[time-nuts] Lucent KS-24361, HP/Symmetricom Z3809A, Z3810A, Z3811A, Z3812A GPSDO system

Stewart Cobb stewart.cobb at gmail.com
Tue Nov 4 04:38:10 EST 2014


A wiring diagram of the Z3809A cable interconnect cable was published
earlier on this list.  That information appears to be incorrect.  The
cable is actually wired pin 1 to pin 15, pin 2 to pin 14, etc.
Another way to describe it is that for each wire in the cable, the pin
numbers on each end of the cable add up to 16.

A mated pair of these units is running in my lab with a scratch-built
interconnect cable following the above rules.  This scratch-built
cable allowed access to the interconnect signals while the system was
operating happily.  No lights were lit except the green ON light on
the Ref-0 unit (Z3812A, no GPS) and the yellow STBY light on the Ref-1
unit (Z3911A with GPS receiver).  The following signals were observed
on the interconnect (pin numbers given for the J5 interconnect socket
on the Ref-1 unit):

Pin 1:  9600 baud serial data (described below)

Pin 2:  logic low (0.11V)

Pin 3:  Ground (0.00V)  Presence detect? (see below)

Pin 4:  logic high (4.79V)

Pin 5:  inverted Motorola PPS, high (5V) for 800ms, low for 200ms

Pin 6: "17 / 23 dBm" signal from Ref-0 unit (see below)

Pin 7:  logic high (4.48V)

Pin 8:  Ground (0.00V)

Pin 9:  logic low (0.11V)

Pin 10: "17 / 23 dBm" signal from Ref-1 unit (see below)

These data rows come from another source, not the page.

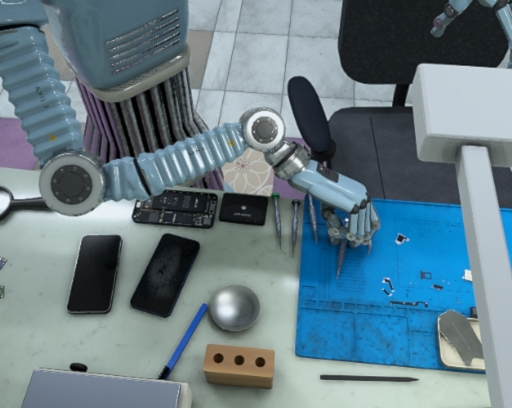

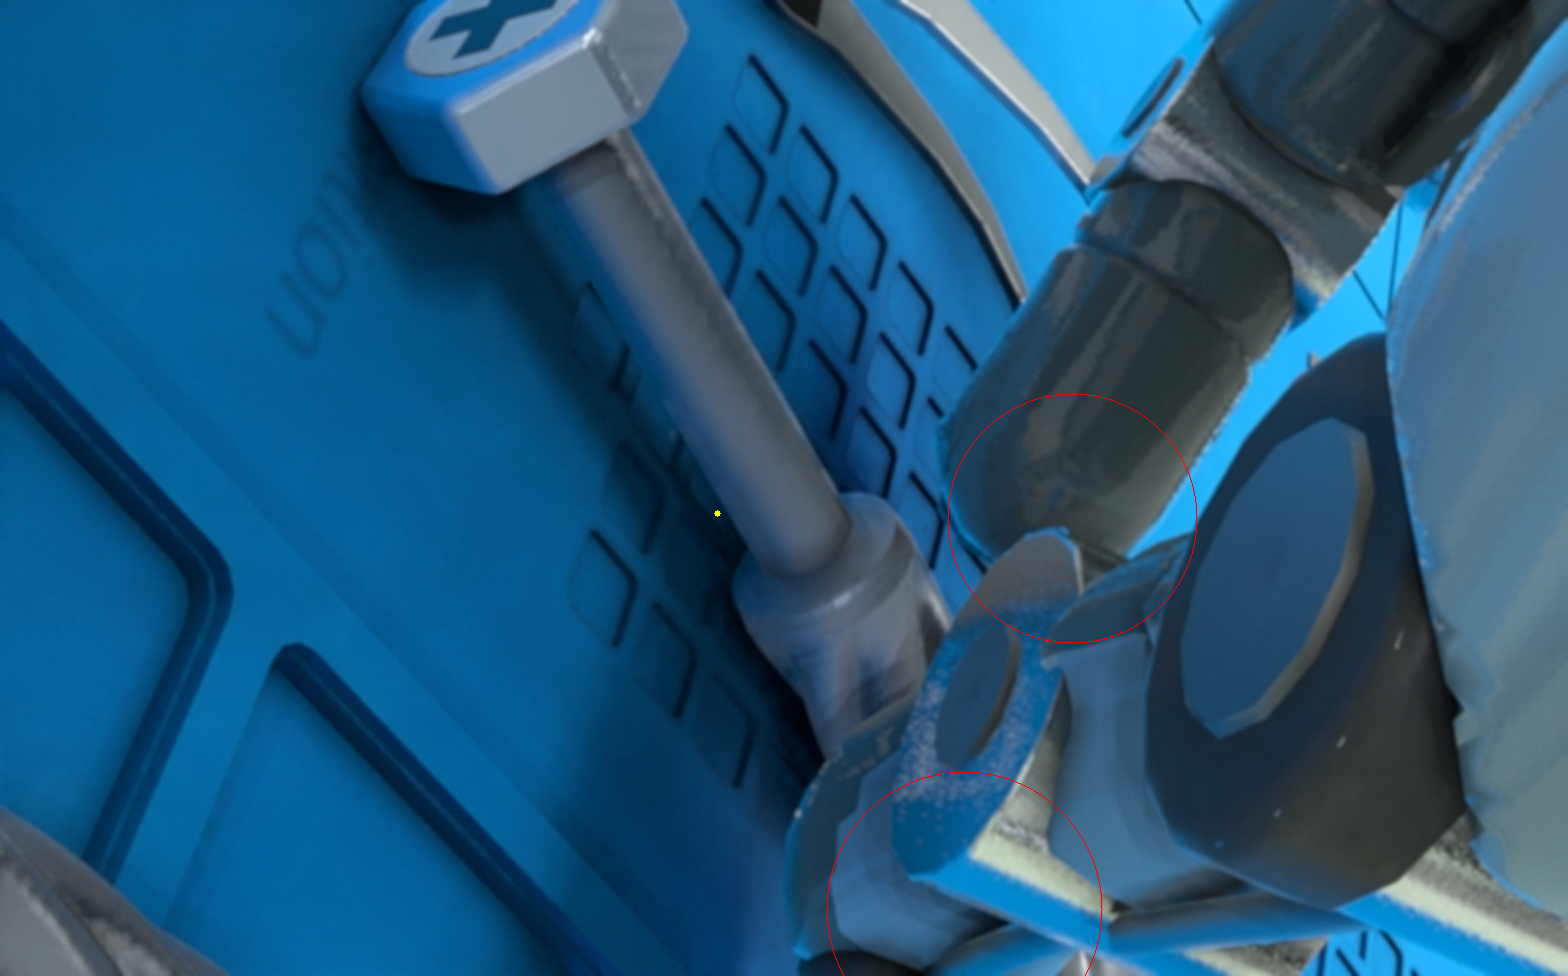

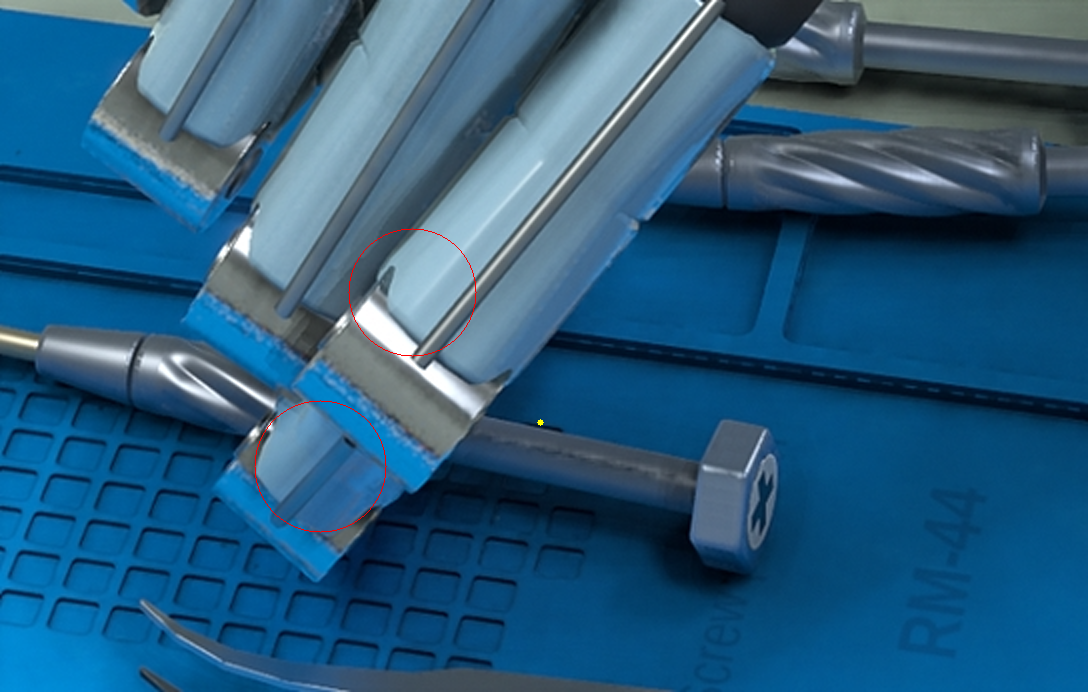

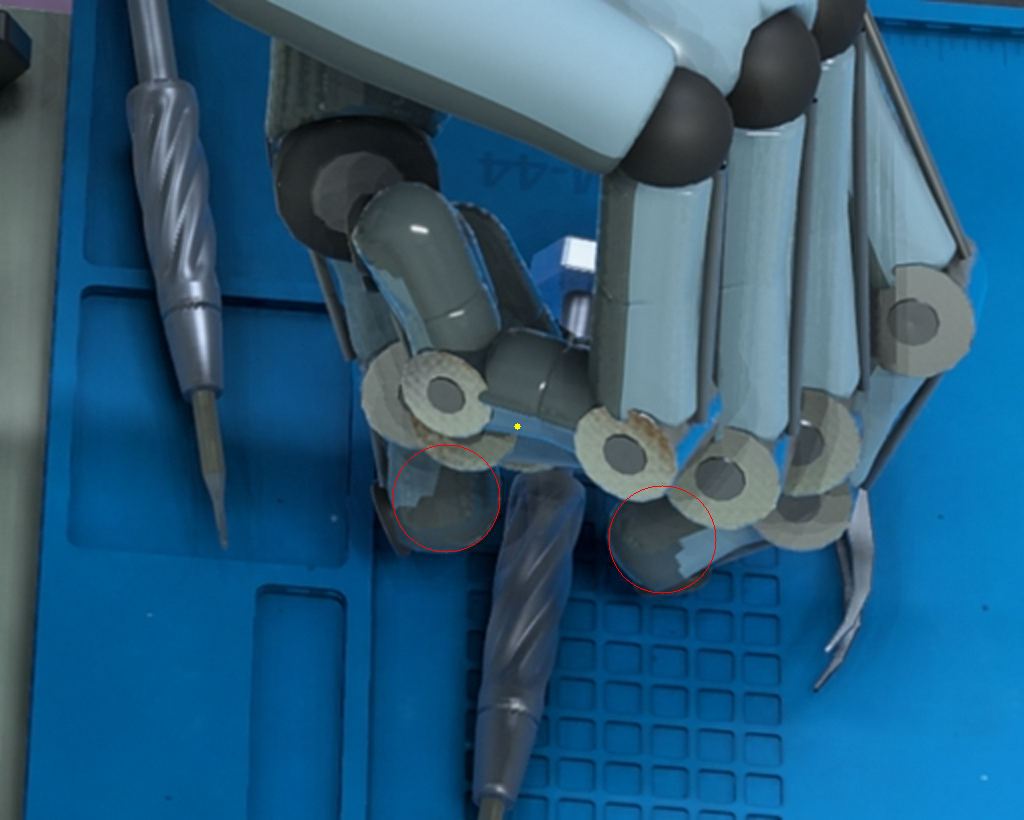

Pin 11:  inverted PPS, low 400us, high (5V) otherwise

Pin 12:  logic low (0.12V)

Pin 13:  Ground (0.00V)

Pin 14:  logic low (0.08V)

Pin 15:  logic high (4.78V)

Pins 3, 8, and 13 appear to be firmly connected to Ground.  (Note that
these are the three pins which are clipped short on the HP
interconnect cable.)  On an unpowered, disconnected box (either Ref-0
or Ref-1), pins 8 and 13 are connected to Ground (low resistance) and
pin 3 is high impedance.  Presumably pin 3 on each box (connected to
the grounded pin 13 on the other box) is used to sense the presence of
the other box and/or the interconnect cable.

The timing of the PPS signal on pin 11 matches precisely the timing of
the PPS signal available on pins 1 and 6 of J6 (RS422/PPS) on the
active Ref-0 unit.  Presumably this signal is coming across the cable
from the Ref-0 unit.

Note: when the system is coming up from a cold start, SatStat on the
unit with the GPS receiver (Ref-1) will show "[Ext 1PPS valid]" in the
space where it shows "[GPS 1PPS valid]" after the survey is complete.
It appears that the Ref-1 unit timing system is locking its oscillator
to the PPS coming from the Ref-0 unit during this time.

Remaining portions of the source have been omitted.